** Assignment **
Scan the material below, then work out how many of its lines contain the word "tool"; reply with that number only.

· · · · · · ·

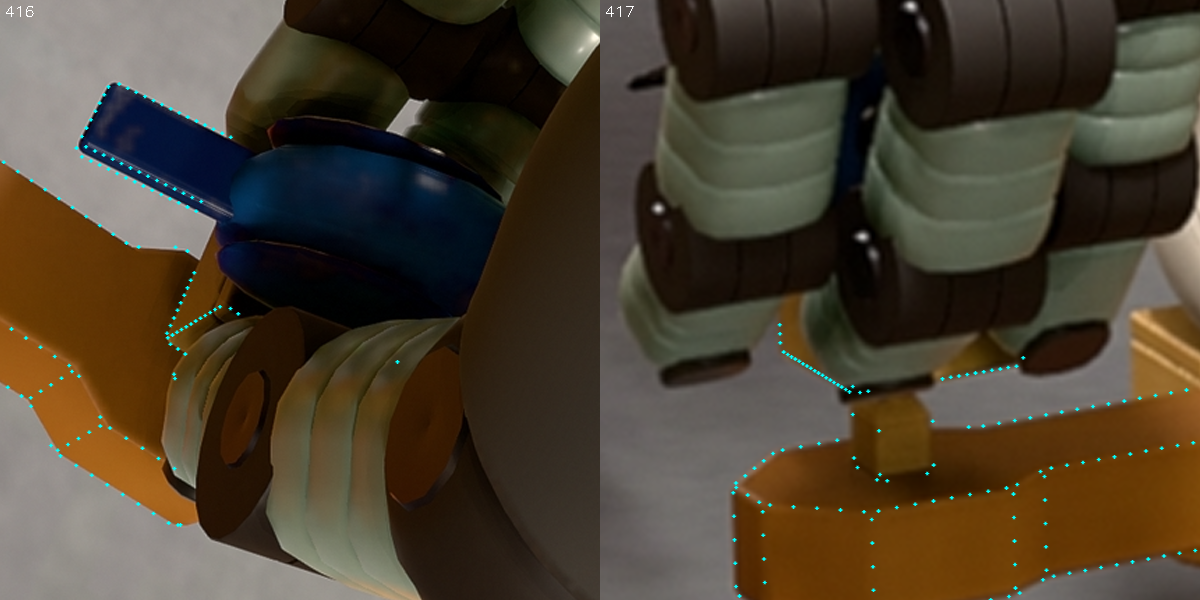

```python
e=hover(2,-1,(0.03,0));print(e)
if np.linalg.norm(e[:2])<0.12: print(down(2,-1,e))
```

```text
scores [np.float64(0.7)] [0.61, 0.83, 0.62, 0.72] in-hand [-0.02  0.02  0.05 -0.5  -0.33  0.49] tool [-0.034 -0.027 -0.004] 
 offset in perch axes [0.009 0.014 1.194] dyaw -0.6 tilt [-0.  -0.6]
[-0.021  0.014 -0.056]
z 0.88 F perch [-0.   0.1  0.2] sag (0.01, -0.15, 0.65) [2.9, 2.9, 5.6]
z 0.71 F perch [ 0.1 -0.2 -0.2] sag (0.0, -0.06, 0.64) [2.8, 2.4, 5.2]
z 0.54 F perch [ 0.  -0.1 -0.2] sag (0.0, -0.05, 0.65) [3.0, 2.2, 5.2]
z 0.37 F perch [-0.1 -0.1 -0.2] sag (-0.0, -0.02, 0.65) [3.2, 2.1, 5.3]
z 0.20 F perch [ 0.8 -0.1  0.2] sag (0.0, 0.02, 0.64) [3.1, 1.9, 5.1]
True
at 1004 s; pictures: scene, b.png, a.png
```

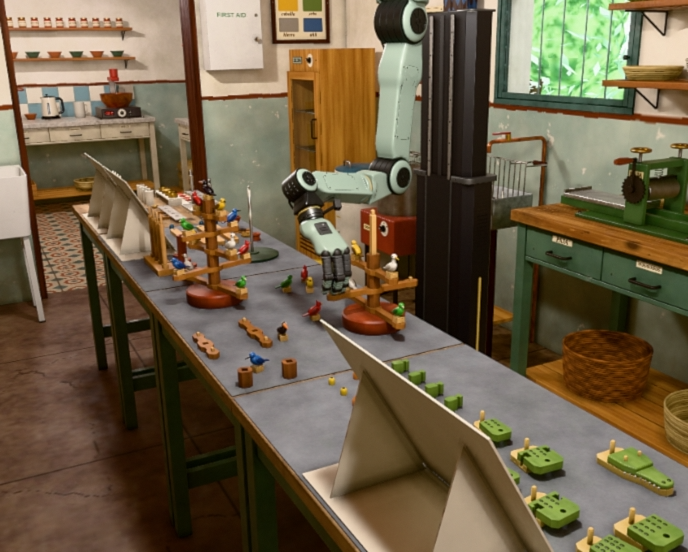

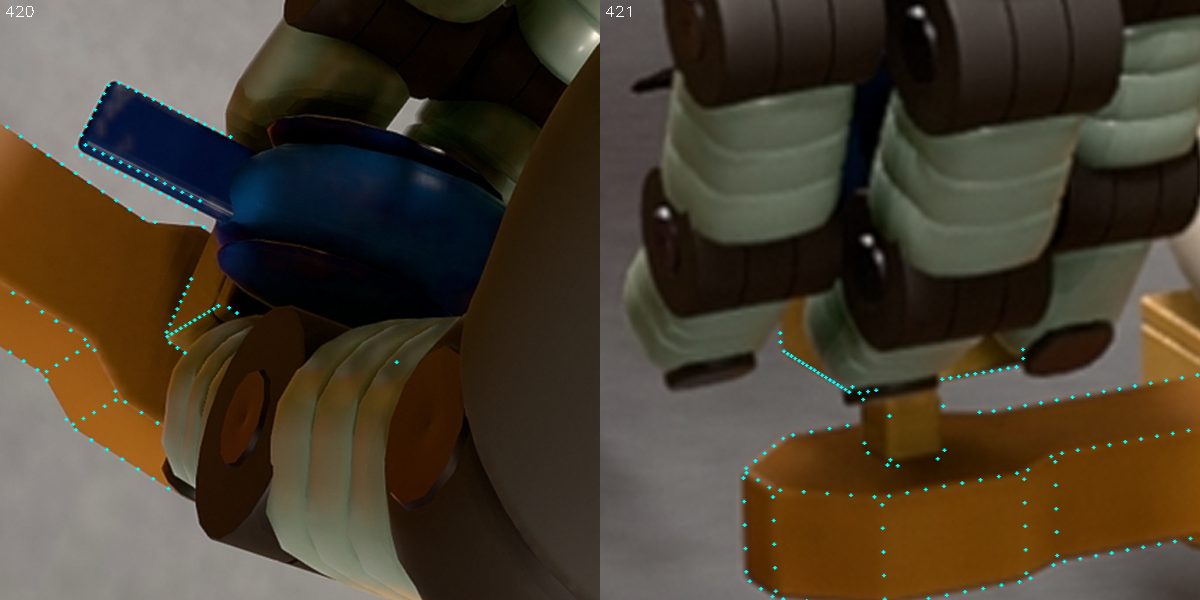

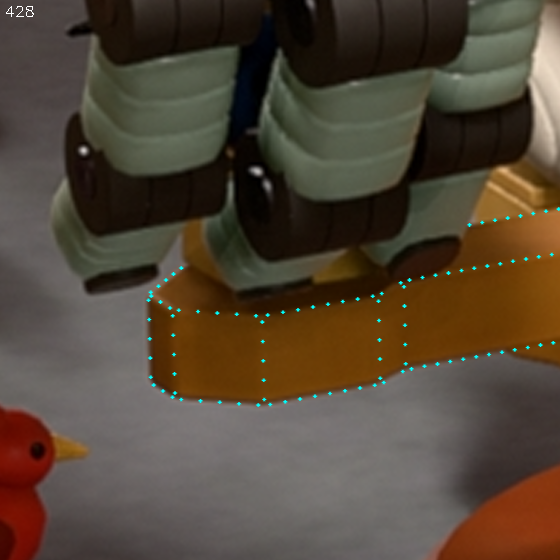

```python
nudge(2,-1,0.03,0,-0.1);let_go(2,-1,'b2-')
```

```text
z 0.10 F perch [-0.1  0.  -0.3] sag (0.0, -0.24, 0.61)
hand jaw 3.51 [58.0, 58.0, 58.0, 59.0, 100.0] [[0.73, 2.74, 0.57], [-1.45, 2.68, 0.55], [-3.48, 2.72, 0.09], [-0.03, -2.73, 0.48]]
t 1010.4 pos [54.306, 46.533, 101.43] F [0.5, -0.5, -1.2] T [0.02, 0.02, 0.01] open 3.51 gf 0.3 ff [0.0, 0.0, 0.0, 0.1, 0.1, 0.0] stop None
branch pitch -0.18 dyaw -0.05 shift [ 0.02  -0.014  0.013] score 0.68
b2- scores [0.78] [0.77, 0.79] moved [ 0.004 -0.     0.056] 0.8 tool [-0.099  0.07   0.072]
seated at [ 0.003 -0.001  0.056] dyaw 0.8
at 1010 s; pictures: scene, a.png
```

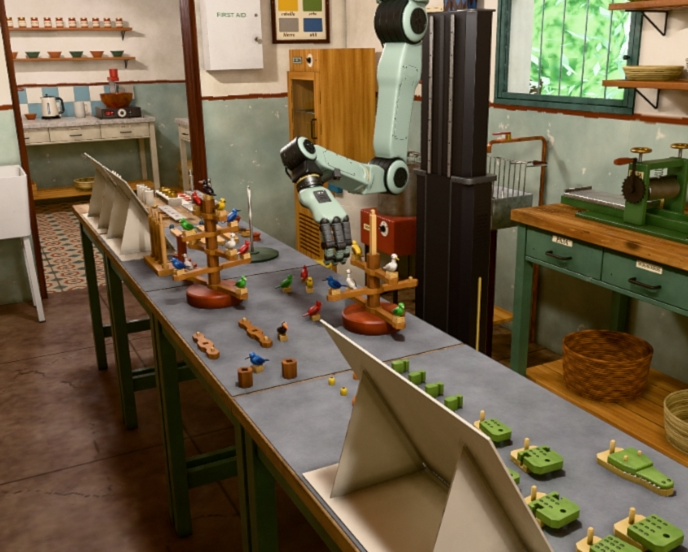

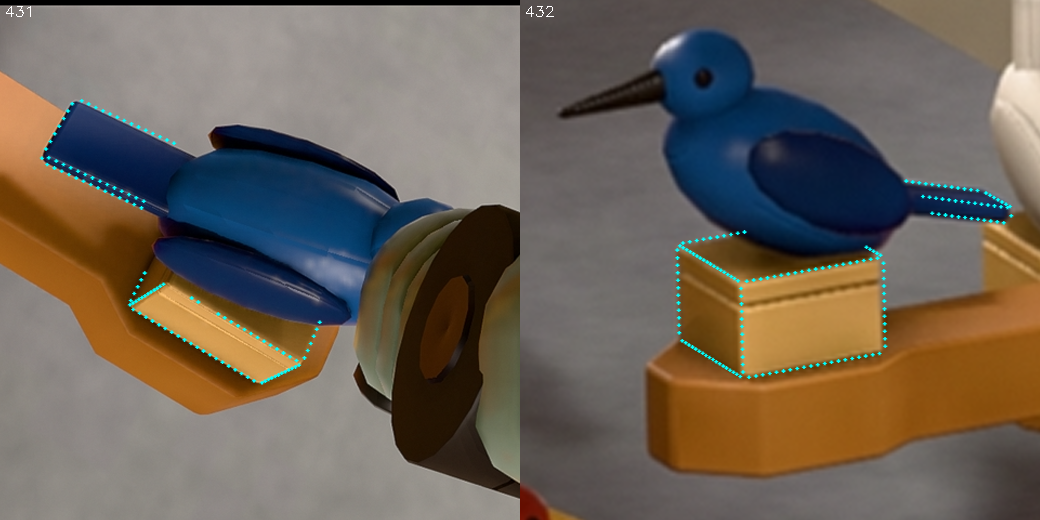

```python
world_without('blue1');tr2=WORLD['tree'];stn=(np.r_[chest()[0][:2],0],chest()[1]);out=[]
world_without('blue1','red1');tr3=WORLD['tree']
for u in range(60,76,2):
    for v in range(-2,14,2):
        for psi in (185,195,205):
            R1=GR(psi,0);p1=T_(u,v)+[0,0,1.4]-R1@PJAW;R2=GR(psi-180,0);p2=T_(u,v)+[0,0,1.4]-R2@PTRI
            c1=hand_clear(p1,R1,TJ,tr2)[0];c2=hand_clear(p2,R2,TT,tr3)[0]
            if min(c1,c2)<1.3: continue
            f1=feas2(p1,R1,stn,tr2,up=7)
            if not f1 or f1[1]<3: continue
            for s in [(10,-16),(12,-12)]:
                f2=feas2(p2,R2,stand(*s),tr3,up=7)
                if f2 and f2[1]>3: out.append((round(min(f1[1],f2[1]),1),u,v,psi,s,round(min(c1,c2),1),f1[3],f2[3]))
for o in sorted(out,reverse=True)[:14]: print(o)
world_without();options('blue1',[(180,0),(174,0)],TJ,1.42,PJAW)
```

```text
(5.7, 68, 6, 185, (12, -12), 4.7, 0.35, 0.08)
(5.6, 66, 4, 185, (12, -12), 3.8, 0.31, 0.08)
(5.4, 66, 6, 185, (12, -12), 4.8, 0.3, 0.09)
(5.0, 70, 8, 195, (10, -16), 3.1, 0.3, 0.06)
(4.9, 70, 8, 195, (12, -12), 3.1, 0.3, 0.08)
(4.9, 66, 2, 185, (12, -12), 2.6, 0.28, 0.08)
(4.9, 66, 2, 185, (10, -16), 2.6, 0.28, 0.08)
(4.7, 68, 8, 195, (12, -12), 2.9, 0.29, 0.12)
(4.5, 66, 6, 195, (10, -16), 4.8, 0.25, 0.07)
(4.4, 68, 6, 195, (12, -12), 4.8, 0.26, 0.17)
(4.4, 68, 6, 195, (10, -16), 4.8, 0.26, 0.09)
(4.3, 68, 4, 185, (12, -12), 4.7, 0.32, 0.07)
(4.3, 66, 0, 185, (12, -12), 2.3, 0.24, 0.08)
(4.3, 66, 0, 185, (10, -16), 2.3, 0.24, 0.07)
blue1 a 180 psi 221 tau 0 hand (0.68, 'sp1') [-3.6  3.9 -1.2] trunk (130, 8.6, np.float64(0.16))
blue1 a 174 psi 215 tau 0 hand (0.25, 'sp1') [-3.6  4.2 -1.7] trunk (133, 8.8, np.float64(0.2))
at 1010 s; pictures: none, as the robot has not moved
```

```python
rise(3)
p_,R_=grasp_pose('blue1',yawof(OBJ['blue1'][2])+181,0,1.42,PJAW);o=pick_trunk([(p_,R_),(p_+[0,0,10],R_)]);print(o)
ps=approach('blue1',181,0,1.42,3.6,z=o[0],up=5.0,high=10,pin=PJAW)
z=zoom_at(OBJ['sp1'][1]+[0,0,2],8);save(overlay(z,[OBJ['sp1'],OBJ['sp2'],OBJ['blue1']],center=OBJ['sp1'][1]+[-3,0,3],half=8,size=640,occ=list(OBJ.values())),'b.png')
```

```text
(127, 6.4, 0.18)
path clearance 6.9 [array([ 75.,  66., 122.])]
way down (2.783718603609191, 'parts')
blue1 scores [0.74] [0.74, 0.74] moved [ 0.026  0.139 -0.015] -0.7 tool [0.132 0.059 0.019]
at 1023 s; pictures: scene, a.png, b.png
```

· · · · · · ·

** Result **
3